Soil MIcrobial responses to land use and climatic changes in the Light of Evolution

Soil microorganisms are responsible for a large fraction of greenhouse gas emissions from terrestrial ecosystems and produce most of the nutrients needed by plants to grow. They perform these important functions by decomposing organic matter, which is not easy for them to access in soil and is often not nutritionally balanced. In this project, we study soil microorganisms and the strategies they adopt to access soil resources. We hypothesize that soil microbes are such effective drivers of carbon and nutrient cycles because they have evolved to face the challenges of life in soil. In other words, they behave in the best possible way to guarantee their survival and reproduction.

We are incorporating this ecological concept into mathematical models of carbon and nutrient cycling, which now do not keep into account microbial adaptations to environmental conditions and thus cannot reliably predict how much soil organic carbon and nutrients vary due to land use or climatic changes. The newly developed models will improve the way we describe soil processes, thereby making predictions of soil responses more accurate. With this approach, we are answering the long-standing question—how are land use and climatic changes affecting soil fertility and the amount of carbon we can store in soil?

Our main objectives to answer this question are: i) determine how microorganisms adapt to varying resource and water availability in the soil and construct a new theory of microbial adaptation, ii) collect data from the scientific literature on microbial responses to soil amendments and variations in soil moisture, and create new databases with this data, iii) test the mathematical models of adaptation using the new databases and select the models that work best, and iv) assess impacts of land use and climatic changes on carbon and nutrient storage and fluxes using improved soil models that account for microbial adaptation based on the theory developed in objective i).

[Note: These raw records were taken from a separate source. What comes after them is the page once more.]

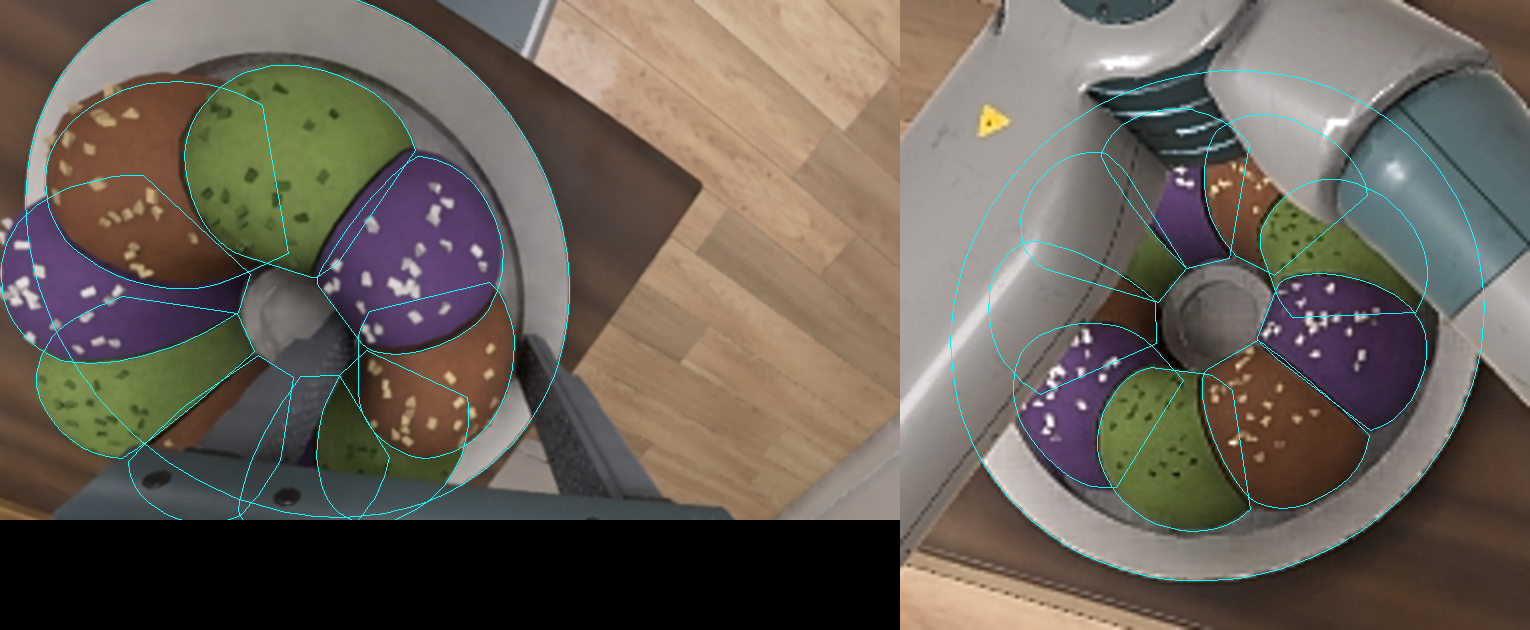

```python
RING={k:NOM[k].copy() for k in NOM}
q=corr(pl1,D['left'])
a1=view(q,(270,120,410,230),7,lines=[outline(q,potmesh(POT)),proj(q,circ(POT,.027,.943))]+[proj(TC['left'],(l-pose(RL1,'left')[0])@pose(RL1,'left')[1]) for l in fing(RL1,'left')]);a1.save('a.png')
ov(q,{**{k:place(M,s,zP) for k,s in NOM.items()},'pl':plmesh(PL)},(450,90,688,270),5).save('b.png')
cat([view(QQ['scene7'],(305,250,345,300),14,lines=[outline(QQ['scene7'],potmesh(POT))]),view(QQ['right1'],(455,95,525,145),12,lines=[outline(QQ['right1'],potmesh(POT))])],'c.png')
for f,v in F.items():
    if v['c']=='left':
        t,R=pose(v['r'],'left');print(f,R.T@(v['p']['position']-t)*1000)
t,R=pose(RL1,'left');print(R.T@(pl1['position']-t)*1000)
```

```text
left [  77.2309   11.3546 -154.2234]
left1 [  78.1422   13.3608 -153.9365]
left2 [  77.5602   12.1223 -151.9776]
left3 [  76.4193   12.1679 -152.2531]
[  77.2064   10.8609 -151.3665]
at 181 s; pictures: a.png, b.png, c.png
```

We have developed new models of microbial adaptation focusing mostly on resource acquisition. Microorganisms need to acquire resources to grow, but by doing so they deplete their own source of substrate. Moreover, resource acquisition is costly for the microorganisms because they have to synthesize enzymes and maintain them. As a result, the timing of enzyme production needs to be tuned so that microorganisms get as much substrate as possible while avoiding unnecessary costs. While developing these new models, we have collected literature data on microbial growth and respiration after drying and rewetting, and found that fungal growth recovers faster than bacterial growth, and that in general recovery is slower in more acidic soil and after a longer dry period. A new dataset of soil carbon and nitrogen in fractions with different levels of accessibility to microorganisms has also been developed, and a new diagnostic model is used to interpret this data. We are also promoting an agenda for developing eco-evolutionary models of soils, where microbial adaptations as well as ecological processes are taken into account.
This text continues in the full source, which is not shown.